Na prática, essa escalada carrega um importante peso simbólico, pois significa que um território russo está de fato dentro da guerra, quebrando a narrativa que o Kremlin construiu para a opinião pública da Rússia sobre a intervenção na Ucrânia: em tese, tratava-se de uma operação militar especial no país vizinho sem custos para a população civil russa.

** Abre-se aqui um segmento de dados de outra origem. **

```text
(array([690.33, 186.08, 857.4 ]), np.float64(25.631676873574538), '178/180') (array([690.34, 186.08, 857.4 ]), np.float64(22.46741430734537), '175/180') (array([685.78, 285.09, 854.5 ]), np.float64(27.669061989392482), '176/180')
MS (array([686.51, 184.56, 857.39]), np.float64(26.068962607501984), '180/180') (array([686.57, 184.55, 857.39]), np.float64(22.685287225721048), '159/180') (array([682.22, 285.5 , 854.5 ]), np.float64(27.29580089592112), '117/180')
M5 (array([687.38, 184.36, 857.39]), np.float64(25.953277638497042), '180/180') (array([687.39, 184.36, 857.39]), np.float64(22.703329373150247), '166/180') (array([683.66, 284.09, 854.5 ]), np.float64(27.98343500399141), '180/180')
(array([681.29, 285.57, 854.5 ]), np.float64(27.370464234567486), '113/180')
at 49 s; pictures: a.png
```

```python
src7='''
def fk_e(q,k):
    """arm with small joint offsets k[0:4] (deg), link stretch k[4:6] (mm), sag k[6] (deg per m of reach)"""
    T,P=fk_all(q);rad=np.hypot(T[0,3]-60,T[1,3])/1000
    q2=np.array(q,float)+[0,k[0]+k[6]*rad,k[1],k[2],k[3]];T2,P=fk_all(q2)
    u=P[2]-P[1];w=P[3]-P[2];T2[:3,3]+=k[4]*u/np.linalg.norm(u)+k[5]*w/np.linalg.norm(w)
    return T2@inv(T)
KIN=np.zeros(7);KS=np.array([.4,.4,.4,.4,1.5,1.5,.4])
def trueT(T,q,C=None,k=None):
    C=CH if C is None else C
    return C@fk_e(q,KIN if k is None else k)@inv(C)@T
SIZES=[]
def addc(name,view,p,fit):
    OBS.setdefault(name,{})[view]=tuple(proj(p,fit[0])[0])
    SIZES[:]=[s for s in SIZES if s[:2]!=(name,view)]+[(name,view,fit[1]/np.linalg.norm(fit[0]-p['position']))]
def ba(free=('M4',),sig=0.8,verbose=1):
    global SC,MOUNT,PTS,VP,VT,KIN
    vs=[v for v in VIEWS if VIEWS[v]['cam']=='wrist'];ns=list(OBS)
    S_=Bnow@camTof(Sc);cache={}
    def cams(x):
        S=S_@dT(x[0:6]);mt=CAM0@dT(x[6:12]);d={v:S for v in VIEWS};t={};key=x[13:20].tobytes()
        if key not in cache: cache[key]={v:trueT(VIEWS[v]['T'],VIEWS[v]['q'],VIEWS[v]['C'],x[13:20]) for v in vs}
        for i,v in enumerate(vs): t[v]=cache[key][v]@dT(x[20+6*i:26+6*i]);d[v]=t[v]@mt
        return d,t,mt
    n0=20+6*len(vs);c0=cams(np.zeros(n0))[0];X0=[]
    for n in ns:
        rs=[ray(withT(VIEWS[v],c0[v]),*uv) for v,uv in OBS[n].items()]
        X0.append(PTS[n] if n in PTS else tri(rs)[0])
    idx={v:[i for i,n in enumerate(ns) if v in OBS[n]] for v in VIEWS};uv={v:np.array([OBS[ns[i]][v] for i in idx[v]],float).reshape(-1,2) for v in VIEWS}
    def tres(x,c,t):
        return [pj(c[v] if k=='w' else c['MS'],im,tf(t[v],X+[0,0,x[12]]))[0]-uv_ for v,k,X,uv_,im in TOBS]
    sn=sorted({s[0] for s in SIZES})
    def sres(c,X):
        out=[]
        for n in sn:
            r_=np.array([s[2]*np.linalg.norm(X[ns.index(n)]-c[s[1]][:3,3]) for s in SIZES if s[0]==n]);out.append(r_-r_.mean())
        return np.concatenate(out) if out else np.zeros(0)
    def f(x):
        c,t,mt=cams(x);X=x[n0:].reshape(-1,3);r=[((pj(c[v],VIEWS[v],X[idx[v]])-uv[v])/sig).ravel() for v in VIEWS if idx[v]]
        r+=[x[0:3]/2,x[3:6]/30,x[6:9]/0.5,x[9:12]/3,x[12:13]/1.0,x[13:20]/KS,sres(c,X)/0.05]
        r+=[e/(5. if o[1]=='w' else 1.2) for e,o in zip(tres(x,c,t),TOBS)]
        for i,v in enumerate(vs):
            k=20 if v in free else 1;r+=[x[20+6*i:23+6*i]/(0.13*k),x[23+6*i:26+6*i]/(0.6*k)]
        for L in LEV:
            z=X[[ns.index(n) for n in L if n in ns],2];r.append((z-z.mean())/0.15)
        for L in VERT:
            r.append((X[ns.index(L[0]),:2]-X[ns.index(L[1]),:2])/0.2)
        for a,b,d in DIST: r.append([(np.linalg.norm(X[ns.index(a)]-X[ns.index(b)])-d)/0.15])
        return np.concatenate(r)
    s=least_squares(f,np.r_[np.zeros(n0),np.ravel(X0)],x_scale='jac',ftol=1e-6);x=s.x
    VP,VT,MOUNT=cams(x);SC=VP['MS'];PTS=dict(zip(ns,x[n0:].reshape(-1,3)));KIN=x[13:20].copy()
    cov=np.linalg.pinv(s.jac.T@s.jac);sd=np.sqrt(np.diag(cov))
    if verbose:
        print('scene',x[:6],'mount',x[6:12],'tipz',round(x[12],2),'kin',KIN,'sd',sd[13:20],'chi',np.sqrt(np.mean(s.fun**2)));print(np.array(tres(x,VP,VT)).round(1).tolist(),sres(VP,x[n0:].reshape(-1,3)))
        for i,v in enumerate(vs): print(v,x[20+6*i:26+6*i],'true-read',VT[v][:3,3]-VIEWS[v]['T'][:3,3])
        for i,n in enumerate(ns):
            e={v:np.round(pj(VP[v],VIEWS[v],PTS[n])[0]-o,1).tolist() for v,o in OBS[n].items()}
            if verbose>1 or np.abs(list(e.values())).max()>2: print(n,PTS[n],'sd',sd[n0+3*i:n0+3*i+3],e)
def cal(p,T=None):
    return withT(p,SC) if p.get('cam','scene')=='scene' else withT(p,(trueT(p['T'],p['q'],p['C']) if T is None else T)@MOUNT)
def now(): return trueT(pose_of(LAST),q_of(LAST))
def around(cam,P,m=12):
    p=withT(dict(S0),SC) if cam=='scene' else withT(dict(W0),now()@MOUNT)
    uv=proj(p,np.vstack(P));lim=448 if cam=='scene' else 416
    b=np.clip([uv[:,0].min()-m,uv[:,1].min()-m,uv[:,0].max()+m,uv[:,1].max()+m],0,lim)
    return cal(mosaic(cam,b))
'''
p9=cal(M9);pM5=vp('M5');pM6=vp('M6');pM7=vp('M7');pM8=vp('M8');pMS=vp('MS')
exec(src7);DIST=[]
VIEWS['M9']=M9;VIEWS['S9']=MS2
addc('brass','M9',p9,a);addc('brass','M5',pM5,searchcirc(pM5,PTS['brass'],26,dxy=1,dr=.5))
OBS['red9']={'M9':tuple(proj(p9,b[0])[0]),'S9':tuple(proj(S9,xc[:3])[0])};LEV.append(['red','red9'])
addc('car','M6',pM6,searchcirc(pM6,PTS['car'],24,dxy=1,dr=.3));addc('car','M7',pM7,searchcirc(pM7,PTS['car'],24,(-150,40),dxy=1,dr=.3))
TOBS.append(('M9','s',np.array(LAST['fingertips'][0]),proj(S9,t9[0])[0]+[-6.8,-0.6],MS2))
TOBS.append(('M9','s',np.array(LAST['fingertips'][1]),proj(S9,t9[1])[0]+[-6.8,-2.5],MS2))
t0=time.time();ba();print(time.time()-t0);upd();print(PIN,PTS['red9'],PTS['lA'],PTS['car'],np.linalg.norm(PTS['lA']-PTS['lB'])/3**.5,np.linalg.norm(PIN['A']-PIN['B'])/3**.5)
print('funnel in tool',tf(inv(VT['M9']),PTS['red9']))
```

Esse simbolismo ficou mais escancarado quando incursões de aeronaves não tripuladas atingiram a capital russa. Na última terça-feira (30), Moscou foi alvo de uma série de ataques de drones que atingiram bairros residenciais. De acordo com o Ministério da Defesa, oito drones atingiram a cidade e seus arredores horas depois de Kiev ter sofrido ataques aéreos por parte da Rússia. A pasta afirmou que a defesa conseguiu repelir com eficácia a ofensiva. Não houve vítimas.
Em entrevista ao Brasil de Fato, o analista do International Crisis Group para a Rússia, Oleg Ignatov, afirma que os ataques em Moscou fazem parte da estratégia ucraniana de aumentar o “custo” da guerra para o Kremlin.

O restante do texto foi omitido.